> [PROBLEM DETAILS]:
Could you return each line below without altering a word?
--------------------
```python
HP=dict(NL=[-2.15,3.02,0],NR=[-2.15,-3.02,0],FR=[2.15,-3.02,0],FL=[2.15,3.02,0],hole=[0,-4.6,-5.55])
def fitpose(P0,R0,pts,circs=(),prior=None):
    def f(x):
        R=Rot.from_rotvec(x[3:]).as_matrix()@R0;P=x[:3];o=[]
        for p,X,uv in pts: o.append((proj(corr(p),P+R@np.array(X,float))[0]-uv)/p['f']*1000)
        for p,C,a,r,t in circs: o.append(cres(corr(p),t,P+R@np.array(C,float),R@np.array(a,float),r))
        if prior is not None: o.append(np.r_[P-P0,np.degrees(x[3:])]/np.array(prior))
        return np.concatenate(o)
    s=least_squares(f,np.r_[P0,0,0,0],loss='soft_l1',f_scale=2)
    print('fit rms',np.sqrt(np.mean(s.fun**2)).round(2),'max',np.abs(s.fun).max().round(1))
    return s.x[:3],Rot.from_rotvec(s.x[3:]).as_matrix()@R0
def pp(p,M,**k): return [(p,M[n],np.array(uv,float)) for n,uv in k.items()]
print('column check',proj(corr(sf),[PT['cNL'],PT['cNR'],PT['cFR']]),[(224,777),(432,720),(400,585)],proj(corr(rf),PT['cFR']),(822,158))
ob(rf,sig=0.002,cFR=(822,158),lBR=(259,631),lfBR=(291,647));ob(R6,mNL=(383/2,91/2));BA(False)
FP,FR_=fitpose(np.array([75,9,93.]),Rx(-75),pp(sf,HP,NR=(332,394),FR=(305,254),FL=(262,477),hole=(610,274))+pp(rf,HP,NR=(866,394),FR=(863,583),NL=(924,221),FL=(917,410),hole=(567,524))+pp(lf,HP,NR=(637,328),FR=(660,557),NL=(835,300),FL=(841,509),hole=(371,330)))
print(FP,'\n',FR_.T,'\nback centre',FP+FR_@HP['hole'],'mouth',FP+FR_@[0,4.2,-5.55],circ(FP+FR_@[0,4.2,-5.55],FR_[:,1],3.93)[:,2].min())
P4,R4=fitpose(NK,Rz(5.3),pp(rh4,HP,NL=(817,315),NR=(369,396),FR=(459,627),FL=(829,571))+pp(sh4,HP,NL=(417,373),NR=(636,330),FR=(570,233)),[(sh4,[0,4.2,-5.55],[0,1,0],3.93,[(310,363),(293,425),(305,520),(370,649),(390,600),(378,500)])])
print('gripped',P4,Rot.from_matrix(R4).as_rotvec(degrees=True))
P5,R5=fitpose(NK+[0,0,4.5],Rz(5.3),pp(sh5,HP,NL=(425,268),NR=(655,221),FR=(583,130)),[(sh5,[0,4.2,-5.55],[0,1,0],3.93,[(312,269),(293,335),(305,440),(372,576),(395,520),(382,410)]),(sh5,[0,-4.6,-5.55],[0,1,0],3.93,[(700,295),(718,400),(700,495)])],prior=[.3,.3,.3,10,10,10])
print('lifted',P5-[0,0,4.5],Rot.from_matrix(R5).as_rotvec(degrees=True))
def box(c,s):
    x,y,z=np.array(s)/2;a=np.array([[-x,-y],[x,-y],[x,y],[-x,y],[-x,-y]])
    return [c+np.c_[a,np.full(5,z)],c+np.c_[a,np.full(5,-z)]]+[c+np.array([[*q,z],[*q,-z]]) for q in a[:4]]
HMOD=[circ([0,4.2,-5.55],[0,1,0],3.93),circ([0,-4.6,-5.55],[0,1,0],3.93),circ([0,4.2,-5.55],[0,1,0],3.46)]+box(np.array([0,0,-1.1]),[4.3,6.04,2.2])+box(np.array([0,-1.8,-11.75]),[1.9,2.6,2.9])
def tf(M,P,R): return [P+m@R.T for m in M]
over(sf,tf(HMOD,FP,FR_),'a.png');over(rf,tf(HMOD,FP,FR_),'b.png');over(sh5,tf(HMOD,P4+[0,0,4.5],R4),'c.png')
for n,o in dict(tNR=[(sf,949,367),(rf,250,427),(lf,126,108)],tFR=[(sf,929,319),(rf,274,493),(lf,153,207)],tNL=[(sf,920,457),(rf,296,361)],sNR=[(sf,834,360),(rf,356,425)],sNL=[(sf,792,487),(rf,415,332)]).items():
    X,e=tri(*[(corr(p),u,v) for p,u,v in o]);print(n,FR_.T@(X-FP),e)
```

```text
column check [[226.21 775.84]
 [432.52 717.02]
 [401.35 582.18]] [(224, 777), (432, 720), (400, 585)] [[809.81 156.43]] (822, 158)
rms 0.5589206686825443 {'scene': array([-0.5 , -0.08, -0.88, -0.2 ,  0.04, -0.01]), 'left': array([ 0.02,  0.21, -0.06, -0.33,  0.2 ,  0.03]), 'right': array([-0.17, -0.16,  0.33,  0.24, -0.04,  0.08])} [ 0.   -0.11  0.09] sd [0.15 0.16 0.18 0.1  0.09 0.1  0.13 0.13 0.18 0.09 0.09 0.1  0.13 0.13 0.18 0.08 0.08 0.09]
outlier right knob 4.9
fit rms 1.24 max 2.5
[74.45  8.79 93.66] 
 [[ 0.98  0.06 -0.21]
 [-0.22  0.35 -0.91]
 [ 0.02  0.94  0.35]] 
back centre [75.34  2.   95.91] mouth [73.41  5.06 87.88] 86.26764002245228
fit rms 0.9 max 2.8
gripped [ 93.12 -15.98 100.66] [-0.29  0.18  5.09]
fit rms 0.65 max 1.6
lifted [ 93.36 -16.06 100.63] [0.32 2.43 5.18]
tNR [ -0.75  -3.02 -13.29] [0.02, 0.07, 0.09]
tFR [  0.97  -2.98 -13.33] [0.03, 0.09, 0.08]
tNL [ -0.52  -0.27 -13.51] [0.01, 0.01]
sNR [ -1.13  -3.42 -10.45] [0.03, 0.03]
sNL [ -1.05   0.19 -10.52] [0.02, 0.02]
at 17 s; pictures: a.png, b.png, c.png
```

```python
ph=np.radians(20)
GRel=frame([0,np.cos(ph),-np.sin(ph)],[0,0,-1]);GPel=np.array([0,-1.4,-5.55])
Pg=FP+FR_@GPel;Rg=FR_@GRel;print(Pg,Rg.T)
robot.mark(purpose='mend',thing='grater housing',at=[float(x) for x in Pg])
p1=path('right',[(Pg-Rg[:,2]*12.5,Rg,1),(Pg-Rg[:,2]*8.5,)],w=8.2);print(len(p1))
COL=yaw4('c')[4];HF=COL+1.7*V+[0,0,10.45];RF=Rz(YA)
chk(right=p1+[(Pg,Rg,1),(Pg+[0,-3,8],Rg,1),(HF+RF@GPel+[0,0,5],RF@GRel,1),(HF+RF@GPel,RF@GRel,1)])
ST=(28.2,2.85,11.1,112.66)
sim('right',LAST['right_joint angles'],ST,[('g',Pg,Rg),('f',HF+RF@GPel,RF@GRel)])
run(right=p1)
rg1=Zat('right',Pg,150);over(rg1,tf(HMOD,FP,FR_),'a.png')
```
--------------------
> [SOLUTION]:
```python
HP=dict(NL=[-2.15,3.02,0],NR=[-2.15,-3.02,0],FR=[2.15,-3.02,0],FL=[2.15,3.02,0],hole=[0,-4.6,-5.55])
def fitpose(P0,R0,pts,circs=(),prior=None):
    def f(x):
        R=Rot.from_rotvec(x[3:]).as_matrix()@R0;P=x[:3];o=[]
        for p,X,uv in pts: o.append((proj(corr(p),P+R@np.array(X,float))[0]-uv)/p['f']*1000)
        for p,C,a,r,t in circs: o.append(cres(corr(p),t,P+R@np.array(C,float),R@np.array(a,float),r))
        if prior is not None: o.append(np.r_[P-P0,np.degrees(x[3:])]/np.array(prior))
        return np.concatenate(o)
    s=least_squares(f,np.r_[P0,0,0,0],loss='soft_l1',f_scale=2)
    print('fit rms',np.sqrt(np.mean(s.fun**2)).round(2),'max',np.abs(s.fun).max().round(1))
    return s.x[:3],Rot.from_rotvec(s.x[3:]).as_matrix()@R0
def pp(p,M,**k): return [(p,M[n],np.array(uv,float)) for n,uv in k.items()]
print('column check',proj(corr(sf),[PT['cNL'],PT['cNR'],PT['cFR']]),[(224,777),(432,720),(400,585)],proj(corr(rf),PT['cFR']),(822,158))
ob(rf,sig=0.002,cFR=(822,158),lBR=(259,631),lfBR=(291,647));ob(R6,mNL=(383/2,91/2));BA(False)
FP,FR_=fitpose(np.array([75,9,93.]),Rx(-75),pp(sf,HP,NR=(332,394),FR=(305,254),FL=(262,477),hole=(610,274))+pp(rf,HP,NR=(866,394),FR=(863,583),NL=(924,221),FL=(917,410),hole=(567,524))+pp(lf,HP,NR=(637,328),FR=(660,557),NL=(835,300),FL=(841,509),hole=(371,330)))
print(FP,'\n',FR_.T,'\nback centre',FP+FR_@HP['hole'],'mouth',FP+FR_@[0,4.2,-5.55],circ(FP+FR_@[0,4.2,-5.55],FR_[:,1],3.93)[:,2].min())
P4,R4=fitpose(NK,Rz(5.3),pp(rh4,HP,NL=(817,315),NR=(369,396),FR=(459,627),FL=(829,571))+pp(sh4,HP,NL=(417,373),NR=(636,330),FR=(570,233)),[(sh4,[0,4.2,-5.55],[0,1,0],3.93,[(310,363),(293,425),(305,520),(370,649),(390,600),(378,500)])])
print('gripped',P4,Rot.from_matrix(R4).as_rotvec(degrees=True))
P5,R5=fitpose(NK+[0,0,4.5],Rz(5.3),pp(sh5,HP,NL=(425,268),NR=(655,221),FR=(583,130)),[(sh5,[0,4.2,-5.55],[0,1,0],3.93,[(312,269),(293,335),(305,440),(372,576),(395,520),(382,410)]),(sh5,[0,-4.6,-5.55],[0,1,0],3.93,[(700,295),(718,400),(700,495)])],prior=[.3,.3,.3,10,10,10])
print('lifted',P5-[0,0,4.5],Rot.from_matrix(R5).as_rotvec(degrees=True))
def box(c,s):
    x,y,z=np.array(s)/2;a=np.array([[-x,-y],[x,-y],[x,y],[-x,y],[-x,-y]])
    return [c+np.c_[a,np.full(5,z)],c+np.c_[a,np.full(5,-z)]]+[c+np.array([[*q,z],[*q,-z]]) for q in a[:4]]
HMOD=[circ([0,4.2,-5.55],[0,1,0],3.93),circ([0,-4.6,-5.55],[0,1,0],3.93),circ([0,4.2,-5.55],[0,1,0],3.46)]+box(np.array([0,0,-1.1]),[4.3,6.04,2.2])+box(np.array([0,-1.8,-11.75]),[1.9,2.6,2.9])
def tf(M,P,R): return [P+m@R.T for m in M]
over(sf,tf(HMOD,FP,FR_),'a.png');over(rf,tf(HMOD,FP,FR_),'b.png');over(sh5,tf(HMOD,P4+[0,0,4.5],R4),'c.png')
for n,o in dict(tNR=[(sf,949,367),(rf,250,427),(lf,126,108)],tFR=[(sf,929,319),(rf,274,493),(lf,153,207)],tNL=[(sf,920,457),(rf,296,361)],sNR=[(sf,834,360),(rf,356,425)],sNL=[(sf,792,487),(rf,415,332)]).items():
    X,e=tri(*[(corr(p),u,v) for p,u,v in o]);print(n,FR_.T@(X-FP),e)
```

```text
column check [[226.21 775.84]
 [432.52 717.02]
 [401.35 582.18]] [(224, 777), (432, 720), (400, 585)] [[809.81 156.43]] (822, 158)
rms 0.5589206686825443 {'scene': array([-0.5 , -0.08, -0.88, -0.2 ,  0.04, -0.01]), 'left': array([ 0.02,  0.21, -0.06, -0.33,  0.2 ,  0.03]), 'right': array([-0.17, -0.16,  0.33,  0.24, -0.04,  0.08])} [ 0.   -0.11  0.09] sd [0.15 0.16 0.18 0.1  0.09 0.1  0.13 0.13 0.18 0.09 0.09 0.1  0.13 0.13 0.18 0.08 0.08 0.09]
outlier right knob 4.9
fit rms 1.24 max 2.5
[74.45  8.79 93.66] 
 [[ 0.98  0.06 -0.21]
 [-0.22  0.35 -0.91]
 [ 0.02  0.94  0.35]] 
back centre [75.34  2.   95.91] mouth [73.41  5.06 87.88] 86.26764002245228
fit rms 0.9 max 2.8
gripped [ 93.12 -15.98 100.66] [-0.29  0.18  5.09]
fit rms 0.65 max 1.6
lifted [ 93.36 -16.06 100.63] [0.32 2.43 5.18]
tNR [ -0.75  -3.02 -13.29] [0.02, 0.07, 0.09]
tFR [  0.97  -2.98 -13.33] [0.03, 0.09, 0.08]
tNL [ -0.52  -0.27 -13.51] [0.01, 0.01]
sNR [ -1.13  -3.42 -10.45] [0.03, 0.03]
sNL [ -1.05   0.19 -10.52] [0.02, 0.02]
at 17 s; pictures: a.png, b.png, c.png
```

```python
ph=np.radians(20)
GRel=frame([0,np.cos(ph),-np.sin(ph)],[0,0,-1]);GPel=np.array([0,-1.4,-5.55])
Pg=FP+FR_@GPel;Rg=FR_@GRel;print(Pg,Rg.T)
robot.mark(purpose='mend',thing='grater housing',at=[float(x) for x in Pg])
p1=path('right',[(Pg-Rg[:,2]*12.5,Rg,1),(Pg-Rg[:,2]*8.5,)],w=8.2);print(len(p1))
COL=yaw4('c')[4];HF=COL+1.7*V+[0,0,10.45];RF=Rz(YA)
chk(right=p1+[(Pg,Rg,1),(Pg+[0,-3,8],Rg,1),(HF+RF@GPel+[0,0,5],RF@GRel,1),(HF+RF@GPel,RF@GRel,1)])
ST=(28.2,2.85,11.1,112.66)
sim('right',LAST['right_joint angles'],ST,[('g',Pg,Rg),('f',HF+RF@GPel,RF@GRel)])
run(right=p1)
rg1=Zat('right',Pg,150);over(rg1,tf(HMOD,FP,FR_),'a.png')
```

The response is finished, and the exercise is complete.